State insurance regulators have set up a panel with a lofty goal: improving Americans' access to a comfortable retirement.
The National Association of Insurance Commissioners' new Retirement Securities Working Group is starting by developing a work plan.
The initial version could please financial professionals who work with life insurance, annuities and related products.
"Insurance is a key part of a comprehensive retirement plan," the working group declares in an initial draft version of the work plan. "Personal financial security involves not only robust pension and retirement savings plans, but also annuities and life, health, disability, and long-term care insurance coverage. Because insurance plays an important role, state insurance departments should play a major part in helping put Americans on a path toward secure retirement."
Resources
- The Retirement Security Working Group's section of the NAIC website is available here.
- The Council for Economic Education's 2018 state survey results are available here.
- An earlier article about the working group's work plan is available here.
Members of working group met recently, through the NAIC's teleconferencing system, to talk about the work plan.
Some of the comments dealt with the broad, lofty language in the draft work plan.
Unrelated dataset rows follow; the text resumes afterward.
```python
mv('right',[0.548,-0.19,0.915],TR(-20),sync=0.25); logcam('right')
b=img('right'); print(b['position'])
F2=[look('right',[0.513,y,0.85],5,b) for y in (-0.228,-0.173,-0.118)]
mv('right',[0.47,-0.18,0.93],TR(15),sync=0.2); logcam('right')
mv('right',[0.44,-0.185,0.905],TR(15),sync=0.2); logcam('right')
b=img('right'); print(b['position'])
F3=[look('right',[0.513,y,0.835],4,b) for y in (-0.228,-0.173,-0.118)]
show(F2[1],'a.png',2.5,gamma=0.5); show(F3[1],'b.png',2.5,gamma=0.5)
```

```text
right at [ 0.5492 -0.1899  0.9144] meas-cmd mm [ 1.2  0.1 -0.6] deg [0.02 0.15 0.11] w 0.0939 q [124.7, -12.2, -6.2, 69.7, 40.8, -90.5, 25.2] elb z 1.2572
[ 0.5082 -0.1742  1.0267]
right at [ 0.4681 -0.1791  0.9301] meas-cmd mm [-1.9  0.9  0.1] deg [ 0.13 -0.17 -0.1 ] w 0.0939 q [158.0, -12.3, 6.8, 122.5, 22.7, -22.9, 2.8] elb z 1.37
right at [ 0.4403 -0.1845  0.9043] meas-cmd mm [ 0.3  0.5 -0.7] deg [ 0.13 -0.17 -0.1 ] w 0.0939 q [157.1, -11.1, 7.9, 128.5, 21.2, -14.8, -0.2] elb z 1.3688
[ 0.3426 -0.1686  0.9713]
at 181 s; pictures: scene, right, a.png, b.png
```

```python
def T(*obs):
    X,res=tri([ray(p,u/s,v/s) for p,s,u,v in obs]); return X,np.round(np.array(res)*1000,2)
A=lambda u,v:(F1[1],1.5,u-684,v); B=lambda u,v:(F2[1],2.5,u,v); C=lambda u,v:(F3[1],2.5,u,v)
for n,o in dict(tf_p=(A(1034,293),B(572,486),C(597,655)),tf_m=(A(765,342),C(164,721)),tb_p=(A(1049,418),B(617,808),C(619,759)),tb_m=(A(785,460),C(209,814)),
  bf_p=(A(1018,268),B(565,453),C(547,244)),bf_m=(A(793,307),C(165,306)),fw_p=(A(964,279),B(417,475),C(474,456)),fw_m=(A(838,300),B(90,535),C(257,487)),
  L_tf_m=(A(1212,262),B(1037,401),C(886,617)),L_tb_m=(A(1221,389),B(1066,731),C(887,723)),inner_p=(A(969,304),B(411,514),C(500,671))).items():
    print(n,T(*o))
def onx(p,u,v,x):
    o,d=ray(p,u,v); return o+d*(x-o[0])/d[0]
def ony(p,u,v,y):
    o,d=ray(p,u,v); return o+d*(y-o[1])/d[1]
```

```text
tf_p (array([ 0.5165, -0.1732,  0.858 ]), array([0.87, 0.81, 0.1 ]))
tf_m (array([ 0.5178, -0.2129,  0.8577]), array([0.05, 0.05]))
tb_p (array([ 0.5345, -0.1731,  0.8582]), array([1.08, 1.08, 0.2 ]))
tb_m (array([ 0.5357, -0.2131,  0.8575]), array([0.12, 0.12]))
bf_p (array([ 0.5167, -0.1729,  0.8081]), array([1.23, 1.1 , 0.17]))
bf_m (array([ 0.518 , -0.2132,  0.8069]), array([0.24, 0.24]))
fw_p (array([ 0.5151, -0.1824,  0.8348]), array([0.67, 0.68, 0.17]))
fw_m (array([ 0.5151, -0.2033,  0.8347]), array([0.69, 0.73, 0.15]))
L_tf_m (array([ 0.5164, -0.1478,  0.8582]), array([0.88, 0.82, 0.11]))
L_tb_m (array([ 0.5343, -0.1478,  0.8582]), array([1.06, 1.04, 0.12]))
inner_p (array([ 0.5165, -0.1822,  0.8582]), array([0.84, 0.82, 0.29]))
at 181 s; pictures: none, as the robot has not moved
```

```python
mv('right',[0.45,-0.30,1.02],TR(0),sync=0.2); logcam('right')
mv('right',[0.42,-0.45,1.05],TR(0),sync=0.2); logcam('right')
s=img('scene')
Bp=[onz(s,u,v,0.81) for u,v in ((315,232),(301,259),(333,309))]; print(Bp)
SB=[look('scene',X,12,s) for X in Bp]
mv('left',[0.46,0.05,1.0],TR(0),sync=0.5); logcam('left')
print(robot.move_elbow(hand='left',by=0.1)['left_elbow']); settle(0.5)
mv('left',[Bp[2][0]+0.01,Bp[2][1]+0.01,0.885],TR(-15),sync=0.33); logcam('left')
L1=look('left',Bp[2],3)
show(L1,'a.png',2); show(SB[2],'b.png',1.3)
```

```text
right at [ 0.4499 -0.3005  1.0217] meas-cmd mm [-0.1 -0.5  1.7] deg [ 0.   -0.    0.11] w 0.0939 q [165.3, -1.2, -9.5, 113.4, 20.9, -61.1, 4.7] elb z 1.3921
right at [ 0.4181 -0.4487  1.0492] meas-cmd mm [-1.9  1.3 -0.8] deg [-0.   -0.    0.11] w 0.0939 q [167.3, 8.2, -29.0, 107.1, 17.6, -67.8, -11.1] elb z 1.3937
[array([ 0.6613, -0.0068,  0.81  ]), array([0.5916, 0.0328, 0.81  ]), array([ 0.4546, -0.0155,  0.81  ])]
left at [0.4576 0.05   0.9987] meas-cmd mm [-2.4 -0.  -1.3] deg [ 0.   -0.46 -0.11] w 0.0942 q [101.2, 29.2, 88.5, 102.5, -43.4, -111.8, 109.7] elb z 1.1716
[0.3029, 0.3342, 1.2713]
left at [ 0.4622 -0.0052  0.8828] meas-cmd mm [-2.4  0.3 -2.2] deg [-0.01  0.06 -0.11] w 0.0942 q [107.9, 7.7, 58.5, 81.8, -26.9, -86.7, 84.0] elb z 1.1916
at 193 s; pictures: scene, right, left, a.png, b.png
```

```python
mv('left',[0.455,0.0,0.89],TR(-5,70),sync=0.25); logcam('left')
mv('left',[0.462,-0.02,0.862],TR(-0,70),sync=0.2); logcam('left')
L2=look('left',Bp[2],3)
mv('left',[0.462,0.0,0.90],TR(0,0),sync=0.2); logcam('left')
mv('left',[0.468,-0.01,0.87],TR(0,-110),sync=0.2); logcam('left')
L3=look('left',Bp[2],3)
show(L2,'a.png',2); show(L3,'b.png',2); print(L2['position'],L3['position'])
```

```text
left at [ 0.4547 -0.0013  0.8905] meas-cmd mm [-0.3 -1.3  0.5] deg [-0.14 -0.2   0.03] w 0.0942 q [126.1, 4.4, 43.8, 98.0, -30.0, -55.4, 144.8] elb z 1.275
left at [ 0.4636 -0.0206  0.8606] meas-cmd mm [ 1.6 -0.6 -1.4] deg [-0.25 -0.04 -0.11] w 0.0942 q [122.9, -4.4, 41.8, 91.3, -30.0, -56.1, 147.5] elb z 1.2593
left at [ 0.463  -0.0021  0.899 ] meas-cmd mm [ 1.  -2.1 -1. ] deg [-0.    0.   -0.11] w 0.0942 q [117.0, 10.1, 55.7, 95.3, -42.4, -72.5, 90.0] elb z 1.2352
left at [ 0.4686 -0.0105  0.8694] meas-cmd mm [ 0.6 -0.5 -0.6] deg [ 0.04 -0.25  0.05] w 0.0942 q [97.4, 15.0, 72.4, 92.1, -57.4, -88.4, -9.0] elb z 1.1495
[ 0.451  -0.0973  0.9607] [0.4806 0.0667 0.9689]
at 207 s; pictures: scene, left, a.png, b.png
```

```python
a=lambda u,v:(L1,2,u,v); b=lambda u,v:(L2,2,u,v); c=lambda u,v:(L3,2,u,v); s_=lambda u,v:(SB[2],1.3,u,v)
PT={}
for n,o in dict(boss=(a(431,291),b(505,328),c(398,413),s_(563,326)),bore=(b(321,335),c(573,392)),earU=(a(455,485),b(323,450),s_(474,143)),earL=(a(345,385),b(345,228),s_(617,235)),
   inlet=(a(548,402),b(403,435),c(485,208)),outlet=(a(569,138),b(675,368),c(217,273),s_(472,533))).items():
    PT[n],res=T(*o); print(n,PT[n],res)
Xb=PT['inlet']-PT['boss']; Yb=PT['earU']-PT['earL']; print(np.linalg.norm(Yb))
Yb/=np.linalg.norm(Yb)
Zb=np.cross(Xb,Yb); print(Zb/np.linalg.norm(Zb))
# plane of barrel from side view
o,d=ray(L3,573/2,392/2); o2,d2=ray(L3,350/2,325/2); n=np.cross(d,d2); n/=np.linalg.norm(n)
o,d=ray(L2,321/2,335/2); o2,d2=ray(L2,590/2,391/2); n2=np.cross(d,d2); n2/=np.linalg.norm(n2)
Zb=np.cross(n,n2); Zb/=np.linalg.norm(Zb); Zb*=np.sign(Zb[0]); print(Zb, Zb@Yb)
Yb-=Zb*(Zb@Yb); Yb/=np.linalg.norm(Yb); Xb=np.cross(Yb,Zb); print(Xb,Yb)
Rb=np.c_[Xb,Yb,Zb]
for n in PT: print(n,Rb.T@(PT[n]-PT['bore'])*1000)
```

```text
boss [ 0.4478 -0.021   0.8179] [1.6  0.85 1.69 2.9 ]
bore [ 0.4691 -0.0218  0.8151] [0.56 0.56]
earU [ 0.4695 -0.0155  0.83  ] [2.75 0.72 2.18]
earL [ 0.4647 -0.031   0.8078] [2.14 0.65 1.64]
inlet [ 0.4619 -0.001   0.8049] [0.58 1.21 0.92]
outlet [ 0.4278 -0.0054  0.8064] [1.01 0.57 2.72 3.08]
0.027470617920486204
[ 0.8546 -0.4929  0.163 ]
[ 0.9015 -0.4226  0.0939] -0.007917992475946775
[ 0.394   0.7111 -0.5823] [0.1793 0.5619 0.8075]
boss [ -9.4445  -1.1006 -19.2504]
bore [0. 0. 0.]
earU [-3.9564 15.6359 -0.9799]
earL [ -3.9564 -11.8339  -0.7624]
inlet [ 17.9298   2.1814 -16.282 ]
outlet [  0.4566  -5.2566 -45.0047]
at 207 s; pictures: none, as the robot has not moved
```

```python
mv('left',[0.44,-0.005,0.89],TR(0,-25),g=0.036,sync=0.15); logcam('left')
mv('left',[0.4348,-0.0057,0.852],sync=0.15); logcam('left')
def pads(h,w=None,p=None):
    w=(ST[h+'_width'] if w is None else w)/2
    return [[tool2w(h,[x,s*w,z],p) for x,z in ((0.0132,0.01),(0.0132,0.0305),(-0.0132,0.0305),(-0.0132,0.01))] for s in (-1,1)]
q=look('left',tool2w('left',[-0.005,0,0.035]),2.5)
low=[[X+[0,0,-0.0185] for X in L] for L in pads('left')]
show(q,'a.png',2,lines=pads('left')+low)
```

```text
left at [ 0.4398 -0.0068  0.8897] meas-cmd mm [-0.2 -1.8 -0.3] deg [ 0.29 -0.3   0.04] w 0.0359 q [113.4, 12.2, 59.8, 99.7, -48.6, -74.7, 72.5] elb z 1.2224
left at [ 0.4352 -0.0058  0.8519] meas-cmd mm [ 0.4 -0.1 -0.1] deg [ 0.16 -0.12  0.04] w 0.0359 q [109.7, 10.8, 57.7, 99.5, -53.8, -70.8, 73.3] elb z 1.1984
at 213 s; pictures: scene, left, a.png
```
Several commenters, for example, politely rolled their eyes at the idea that the country needs another financial education curriculum, or another report on why Americans are bad savers.
But several commenters included specific retirement security improvement ideas of their own in their comments.
Here are three ideas that emerged in written comments and presentations prepared for the working group's conference call meeting.
1. Test the students who take the state-mandated financial literacy classes.
Brenda Cude and Karroll Kitt gave the other working group members a review of state public school financial literacy education requirements.